FIG. 4 is a fragmentary partially-sectional side view showing a part of a knife carriage in which a knife clamp is placed in its retracted position away from a blade back support plate;

FIG. 5 is a fragmentary partially-sectional side view similar to FIG. 4, showing a state in which the knife assembly is set between the knife clamp and the blade back support plate in the knife carriage;

FIG. 6 is a fragmentary partially-sectional side view similar to FIG. 5, showing a state in which the knife clamp is moved with the knife assembly away from the blade back support plate;

FIG. 7 is a perspective view showing a knife blade holder and a knife height adjusting bolt of a knife assembly according to a second embodiment of the present invention;

FIG. 8 is a fragmentary perspective view showing a knife blade of the knife assembly of the second embodiment;

FIG. 9 is a fragmentary perspective view showing a state in which the knife blade holder is fixed to the knife blade in the knife assembly of the second embodiment;

FIG. 10 is a fragmentary partially-sectional side view showing the knife assembly of the second embodiment as mounted in a knife carriage;

FIG. 11 is a fragmentary partially-sectional side view showing a conventional knife assembly for use in a rotary veneer lathe; and

FIG. 12 is a schematic diagram illustrating a method of knife height adjustment of the knife assembly of FIG. 11.

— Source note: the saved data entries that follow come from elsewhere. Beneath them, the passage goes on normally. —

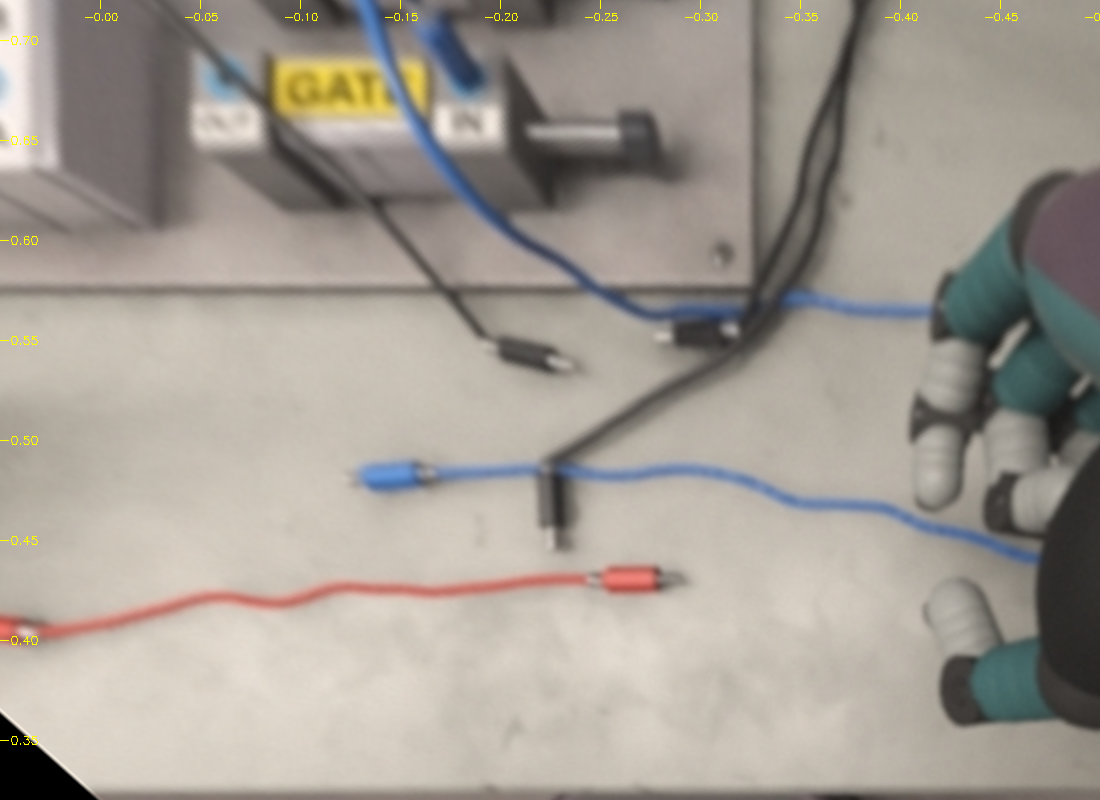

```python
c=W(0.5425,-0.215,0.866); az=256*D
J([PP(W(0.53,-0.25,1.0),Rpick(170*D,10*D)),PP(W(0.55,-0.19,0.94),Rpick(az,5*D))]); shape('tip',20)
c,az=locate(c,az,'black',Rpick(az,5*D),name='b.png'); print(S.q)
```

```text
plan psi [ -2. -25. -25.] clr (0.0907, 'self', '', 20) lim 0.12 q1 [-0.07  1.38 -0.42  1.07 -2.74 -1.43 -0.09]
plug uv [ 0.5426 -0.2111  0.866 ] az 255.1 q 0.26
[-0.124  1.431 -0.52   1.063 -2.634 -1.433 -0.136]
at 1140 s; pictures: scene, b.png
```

The following will describe the first embodiment of a knife assembly according to the present invention with reference to FIGS. 1 through 6. It is noted that the knife assembly according to the embodiments of the invention is of a type that is applicable to a rotary veneer lathe.

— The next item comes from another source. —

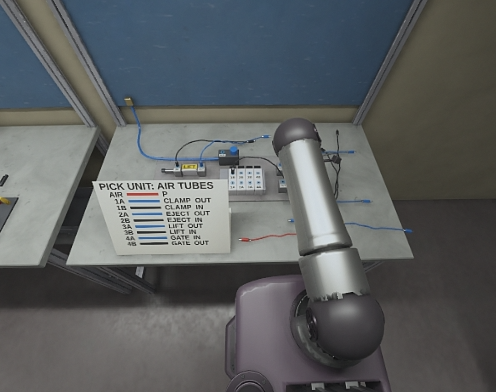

Referring to FIG. 1, there is shown a knife assembly P2 according to the first embodiment of the present invention. The knife assembly P2 includes a knife blade 7, a plurality of knife blade holders 9 (only one holder shown in the drawing) and a knife height adjusting bolt 15 with a lock nut 13. The knife blade 7 has a first surface 7D and a second surface 7A formed across the thickness of the knife blade 7 and extending parallel to each other, a bevel surface 7B formed on the first surface 7D side of the knife blade 7, a cutting edge 7C formed by the second surface 7A and the bevel surface 7B, and a base end surface 7F extending opposite from and parallel to the cutting edge 7C. The knife blade 7 has a length or the dimension as measured along the cutting edge 7C. In the description of the embodiments of the present invention, the dimension of the knife blade 7 as measured from the blade base end surface 7F to the cutting edge 7C will be referred to as the height in association with the knife height adjustment described earlier. The knife blade 7 has formed therethrough in the thickness direction thereof a plurality of threaded holes 7G (only one hole shown in the drawing) at positions adjacent to the base end surface 7F and spaced at a predetermined distance along the longitudinal direction of the knife blade 7.

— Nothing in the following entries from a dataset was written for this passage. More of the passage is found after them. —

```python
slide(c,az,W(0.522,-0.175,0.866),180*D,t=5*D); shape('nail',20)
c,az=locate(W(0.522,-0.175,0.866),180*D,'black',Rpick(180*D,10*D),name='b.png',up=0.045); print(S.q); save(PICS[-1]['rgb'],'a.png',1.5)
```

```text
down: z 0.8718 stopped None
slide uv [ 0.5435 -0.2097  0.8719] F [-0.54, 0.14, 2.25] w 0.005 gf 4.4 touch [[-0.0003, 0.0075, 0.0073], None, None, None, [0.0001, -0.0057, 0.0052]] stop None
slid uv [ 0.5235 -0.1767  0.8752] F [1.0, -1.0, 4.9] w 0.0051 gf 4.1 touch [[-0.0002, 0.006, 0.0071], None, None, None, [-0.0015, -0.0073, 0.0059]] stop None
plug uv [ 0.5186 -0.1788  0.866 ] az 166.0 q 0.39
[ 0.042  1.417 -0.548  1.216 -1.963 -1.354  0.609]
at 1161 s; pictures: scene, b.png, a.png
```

The knife blade holders 9 are disposed on the first blade surface 7D side of the knife blade 7 at positions where the threaded holes 7G are formed through the knife blade 7. Each knife blade holder 9 includes a holder block 9A having an L-shape as seen in the side view of FIG. 1 and a fixing bolt 11. The holder block 9A has a vertical or first support surface 9B that is formed in the vertical portion of the L-shape of the holder block 9A and in contact with and supports a lower part of the first surface 7D of the knife blade 7 and a horizontal or second support surface 9E that is formed in the horizontal portion of the L-shaped holder block 9A and in contact with and supports a part of the base end surface 7F of the knife blade 7. As shown in FIG. 1, the first support surface 9B and the second support surface 9E of the holder block 9A and the first surface 7D and the base end surface 7F of the knife blade 7 are formed flat, so that the above-mentioned contacts are provided by surface-to-surface contact. The holder block 9A has therethrough a hole 9C formed extending perpendicularly to the first support surface 9B at such a position that the hole 9C is coaxial with its corresponding threaded hole 7G in the knife blade 7. The knife blade holder 9 is fixed firmly to the knife blade 7 by the fixing bolt 11 that is inserted through the hole 9C in the holder block 9A and screwed into the threaded hole 7G in the knife blade 7. The fixing bolt 11 has such a length that the end of the fixing bolt 11 opposite from the bolt head is positioned within the knife blade 7 without extending out from the blade second surface 7A.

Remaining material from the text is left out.